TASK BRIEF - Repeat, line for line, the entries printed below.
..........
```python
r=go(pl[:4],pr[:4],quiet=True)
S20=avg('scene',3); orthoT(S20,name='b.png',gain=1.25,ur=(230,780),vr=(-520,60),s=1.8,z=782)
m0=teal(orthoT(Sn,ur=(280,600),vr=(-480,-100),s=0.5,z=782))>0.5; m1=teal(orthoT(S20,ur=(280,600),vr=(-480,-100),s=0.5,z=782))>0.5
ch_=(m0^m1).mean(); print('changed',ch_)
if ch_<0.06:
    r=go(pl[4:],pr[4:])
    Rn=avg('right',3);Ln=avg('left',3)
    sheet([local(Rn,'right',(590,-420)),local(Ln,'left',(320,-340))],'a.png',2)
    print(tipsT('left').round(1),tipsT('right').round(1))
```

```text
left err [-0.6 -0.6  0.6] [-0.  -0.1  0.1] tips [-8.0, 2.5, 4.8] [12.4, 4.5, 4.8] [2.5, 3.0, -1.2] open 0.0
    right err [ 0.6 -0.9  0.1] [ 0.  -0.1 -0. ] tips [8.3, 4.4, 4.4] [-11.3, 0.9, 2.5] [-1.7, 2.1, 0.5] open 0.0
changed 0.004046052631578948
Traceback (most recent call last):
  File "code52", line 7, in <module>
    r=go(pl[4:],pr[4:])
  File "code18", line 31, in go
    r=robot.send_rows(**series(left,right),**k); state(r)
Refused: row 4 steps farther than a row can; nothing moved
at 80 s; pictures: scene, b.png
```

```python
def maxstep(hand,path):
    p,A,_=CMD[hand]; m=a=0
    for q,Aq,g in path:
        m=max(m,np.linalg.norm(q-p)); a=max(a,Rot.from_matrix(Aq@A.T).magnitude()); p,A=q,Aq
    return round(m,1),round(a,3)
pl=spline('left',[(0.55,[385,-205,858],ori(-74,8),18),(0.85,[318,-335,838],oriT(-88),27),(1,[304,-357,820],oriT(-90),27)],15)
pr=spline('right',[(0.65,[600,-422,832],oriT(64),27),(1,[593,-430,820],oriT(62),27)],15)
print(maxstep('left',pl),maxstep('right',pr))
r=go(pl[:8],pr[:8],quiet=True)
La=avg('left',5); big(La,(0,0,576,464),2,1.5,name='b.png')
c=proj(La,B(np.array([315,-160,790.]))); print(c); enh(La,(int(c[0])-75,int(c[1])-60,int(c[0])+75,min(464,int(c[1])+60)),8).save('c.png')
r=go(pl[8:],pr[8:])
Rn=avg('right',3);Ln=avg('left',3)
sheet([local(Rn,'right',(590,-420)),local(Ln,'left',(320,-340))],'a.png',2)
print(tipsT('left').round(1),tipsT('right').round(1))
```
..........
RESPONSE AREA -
```python
r=go(pl[:4],pr[:4],quiet=True)
S20=avg('scene',3); orthoT(S20,name='b.png',gain=1.25,ur=(230,780),vr=(-520,60),s=1.8,z=782)
m0=teal(orthoT(Sn,ur=(280,600),vr=(-480,-100),s=0.5,z=782))>0.5; m1=teal(orthoT(S20,ur=(280,600),vr=(-480,-100),s=0.5,z=782))>0.5
ch_=(m0^m1).mean(); print('changed',ch_)
if ch_<0.06:
    r=go(pl[4:],pr[4:])
    Rn=avg('right',3);Ln=avg('left',3)
    sheet([local(Rn,'right',(590,-420)),local(Ln,'left',(320,-340))],'a.png',2)
    print(tipsT('left').round(1),tipsT('right').round(1))
```

```text
left err [-0.6 -0.6  0.6] [-0.  -0.1  0.1] tips [-8.0, 2.5, 4.8] [12.4, 4.5, 4.8] [2.5, 3.0, -1.2] open 0.0
    right err [ 0.6 -0.9  0.1] [ 0.  -0.1 -0. ] tips [8.3, 4.4, 4.4] [-11.3, 0.9, 2.5] [-1.7, 2.1, 0.5] open 0.0
changed 0.004046052631578948
Traceback (most recent call last):
  File "code52", line 7, in <module>
    r=go(pl[4:],pr[4:])
  File "code18", line 31, in go
    r=robot.send_rows(**series(left,right),**k); state(r)
Refused: row 4 steps farther than a row can; nothing moved
at 80 s; pictures: scene, b.png
```

```python
def maxstep(hand,path):
    p,A,_=CMD[hand]; m=a=0
    for q,Aq,g in path:
        m=max(m,np.linalg.norm(q-p)); a=max(a,Rot.from_matrix(Aq@A.T).magnitude()); p,A=q,Aq
    return round(m,1),round(a,3)
pl=spline('left',[(0.55,[385,-205,858],ori(-74,8),18),(0.85,[318,-335,838],oriT(-88),27),(1,[304,-357,820],oriT(-90),27)],15)
pr=spline('right',[(0.65,[600,-422,832],oriT(64),27),(1,[593,-430,820],oriT(62),27)],15)
print(maxstep('left',pl),maxstep('right',pr))
r=go(pl[:8],pr[:8],quiet=True)
La=avg('left',5); big(La,(0,0,576,464),2,1.5,name='b.png')
c=proj(La,B(np.array([315,-160,790.]))); print(c); enh(La,(int(c[0])-75,int(c[1])-60,int(c[0])+75,min(464,int(c[1])+60)),8).save('c.png')
r=go(pl[8:],pr[8:])
Rn=avg('right',3);Ln=avg('left',3)
sheet([local(Rn,'right',(590,-420)),local(Ln,'left',(320,-340))],'a.png',2)
print(tipsT('left').round(1),tipsT('right').round(1))
```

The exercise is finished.